In my textbook we saw an example of a not uniformly continuous function, $f(x) = \frac{1}{x}$ but i find the explanation why kinda weird. First of all, this is the definition of uniform continuity in the textbook:
Suppose we have a function $f(x)$ with domain $\mathcal{D}$ and a set $A$ for which $A\subseteq \mathcal{D}$. Then $f$ is uniformly continuous over $A$ if the following formula is true:
\begin{equation}
(\forall \varepsilon>0)(\exists\delta_{\varepsilon}>0)(\forall x,x' \in A)(|x'-x|<\delta_{\varepsilon} \Longrightarrow \left|f(x)-f(x')\right|<\varepsilon)
\end{equation}
Now the example was:
$f(x) = \frac{1}{x}$ is continuous over $]0,1]$, but not uniformly continuous.
Because: from uniform continuity would follow that $0<\delta<1$ with the property that:
\begin{equation}
(\forall x,y \in ]0,1])\left(|x-y|<\delta \Longrightarrow \left|\frac{1}{x} – \frac{1}{y}\right|<1\right)
\end{equation}
and in case that $y := \delta$:
\begin{equation}
(\forall x \in ]0,\delta])\left(\left|\frac{1}{x} – \frac{1}{\delta}\right|<1\right)
\end{equation}
which means that $\frac{1}{x} $ needs to be bounded over $]0,\delta[$ which is not true.
So first of all i don't know why they choose $0<\delta<1$ and why this needs to be the case. I also don't quite get why they then choose $y := \delta$ and how they then draw their conclusion.
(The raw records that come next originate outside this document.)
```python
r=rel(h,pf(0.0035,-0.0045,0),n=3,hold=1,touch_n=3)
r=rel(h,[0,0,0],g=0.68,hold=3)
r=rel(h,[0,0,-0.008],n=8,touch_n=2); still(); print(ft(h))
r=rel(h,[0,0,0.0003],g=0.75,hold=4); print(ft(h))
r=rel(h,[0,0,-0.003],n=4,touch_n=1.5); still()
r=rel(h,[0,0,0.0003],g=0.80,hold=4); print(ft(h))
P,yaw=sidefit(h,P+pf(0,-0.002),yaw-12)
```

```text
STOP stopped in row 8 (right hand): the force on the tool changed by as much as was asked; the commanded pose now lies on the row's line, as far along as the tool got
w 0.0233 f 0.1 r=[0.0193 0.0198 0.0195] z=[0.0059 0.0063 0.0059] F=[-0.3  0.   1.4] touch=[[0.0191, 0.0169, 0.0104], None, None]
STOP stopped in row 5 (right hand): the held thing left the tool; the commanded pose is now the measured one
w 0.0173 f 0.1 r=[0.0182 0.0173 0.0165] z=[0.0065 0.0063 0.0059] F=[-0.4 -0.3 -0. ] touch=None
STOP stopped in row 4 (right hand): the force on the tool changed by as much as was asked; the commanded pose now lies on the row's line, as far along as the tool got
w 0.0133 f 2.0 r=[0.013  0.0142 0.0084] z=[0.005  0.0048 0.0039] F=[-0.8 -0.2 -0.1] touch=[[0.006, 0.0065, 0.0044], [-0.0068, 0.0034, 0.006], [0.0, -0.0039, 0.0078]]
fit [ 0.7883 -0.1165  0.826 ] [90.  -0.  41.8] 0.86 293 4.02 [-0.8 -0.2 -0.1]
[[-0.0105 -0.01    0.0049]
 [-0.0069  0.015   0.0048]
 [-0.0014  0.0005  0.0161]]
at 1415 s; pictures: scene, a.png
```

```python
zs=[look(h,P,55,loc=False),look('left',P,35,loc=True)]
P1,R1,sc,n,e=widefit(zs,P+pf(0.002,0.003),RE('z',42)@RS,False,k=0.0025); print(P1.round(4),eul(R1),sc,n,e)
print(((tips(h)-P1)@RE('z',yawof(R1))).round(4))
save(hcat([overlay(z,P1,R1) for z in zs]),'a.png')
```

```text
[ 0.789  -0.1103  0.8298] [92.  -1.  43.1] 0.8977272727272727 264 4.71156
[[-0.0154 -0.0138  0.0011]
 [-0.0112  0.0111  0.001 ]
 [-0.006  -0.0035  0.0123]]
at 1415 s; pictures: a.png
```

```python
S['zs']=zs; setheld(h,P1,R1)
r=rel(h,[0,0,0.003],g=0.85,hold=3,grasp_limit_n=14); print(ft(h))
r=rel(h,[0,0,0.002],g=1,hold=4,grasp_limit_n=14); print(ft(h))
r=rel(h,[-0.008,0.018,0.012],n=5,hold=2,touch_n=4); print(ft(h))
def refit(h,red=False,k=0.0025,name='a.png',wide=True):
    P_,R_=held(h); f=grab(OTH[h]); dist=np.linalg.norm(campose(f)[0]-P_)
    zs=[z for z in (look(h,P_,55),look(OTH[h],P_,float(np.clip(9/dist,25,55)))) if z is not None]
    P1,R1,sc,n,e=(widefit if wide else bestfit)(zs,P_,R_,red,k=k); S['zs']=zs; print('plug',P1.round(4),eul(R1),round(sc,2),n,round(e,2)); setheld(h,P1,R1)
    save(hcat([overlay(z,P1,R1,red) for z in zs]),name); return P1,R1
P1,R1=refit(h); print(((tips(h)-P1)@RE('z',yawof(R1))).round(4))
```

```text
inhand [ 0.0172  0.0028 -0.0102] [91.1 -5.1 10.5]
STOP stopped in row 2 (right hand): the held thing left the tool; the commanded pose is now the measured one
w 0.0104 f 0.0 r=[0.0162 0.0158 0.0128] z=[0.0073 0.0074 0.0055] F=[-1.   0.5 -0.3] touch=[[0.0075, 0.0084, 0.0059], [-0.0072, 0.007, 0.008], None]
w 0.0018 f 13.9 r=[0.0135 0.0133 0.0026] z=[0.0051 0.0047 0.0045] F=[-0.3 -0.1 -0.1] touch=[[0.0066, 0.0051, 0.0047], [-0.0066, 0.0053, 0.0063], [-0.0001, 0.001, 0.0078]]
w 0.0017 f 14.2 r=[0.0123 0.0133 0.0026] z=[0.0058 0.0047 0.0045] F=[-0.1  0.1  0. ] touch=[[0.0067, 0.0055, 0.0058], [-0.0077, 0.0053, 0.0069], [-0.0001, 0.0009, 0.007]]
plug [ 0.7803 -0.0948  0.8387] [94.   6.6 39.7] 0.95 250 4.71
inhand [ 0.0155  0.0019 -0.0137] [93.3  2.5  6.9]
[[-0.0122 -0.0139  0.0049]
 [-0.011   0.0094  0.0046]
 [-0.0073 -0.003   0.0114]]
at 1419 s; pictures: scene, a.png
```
I think I understand the definition of uniform continuity and looked up many other examples and explanations on both this forum and other websites but I don't understand this example. Would someone be able to explain this?
Best Answer
In the definition of uniform continuity with $\epsilon =1$ you can always replace $\delta$ by any smaller number. For any $x,y \in (0,1)$ we have $|x-y| <1$ so taking $\delta \geq 1$ in $|x-y| <\delta$ cannot lead to any contradiction. So you take $\delta <1$. The reason for taking $y=\delta$ is $\{x:|x-y|<\delta\}=(y-\delta,y+\delta)\cap (0,1)$ and, in order to arrive a contradiction you want to take $x$ close to $0$. If $y=\delta$ then $(y-\delta,y+\delta)\cap (0,1)=(0,2\delta)\cap (0,1)$ and this interval contains points as close to $0$ as you want. You arrive at a contradiction by noting that $|\frac 1 x -\frac 1 y| <1$ cannot hold when $x$ is close to $0$ (because LHS $\to \infty$ as $x \to 0$.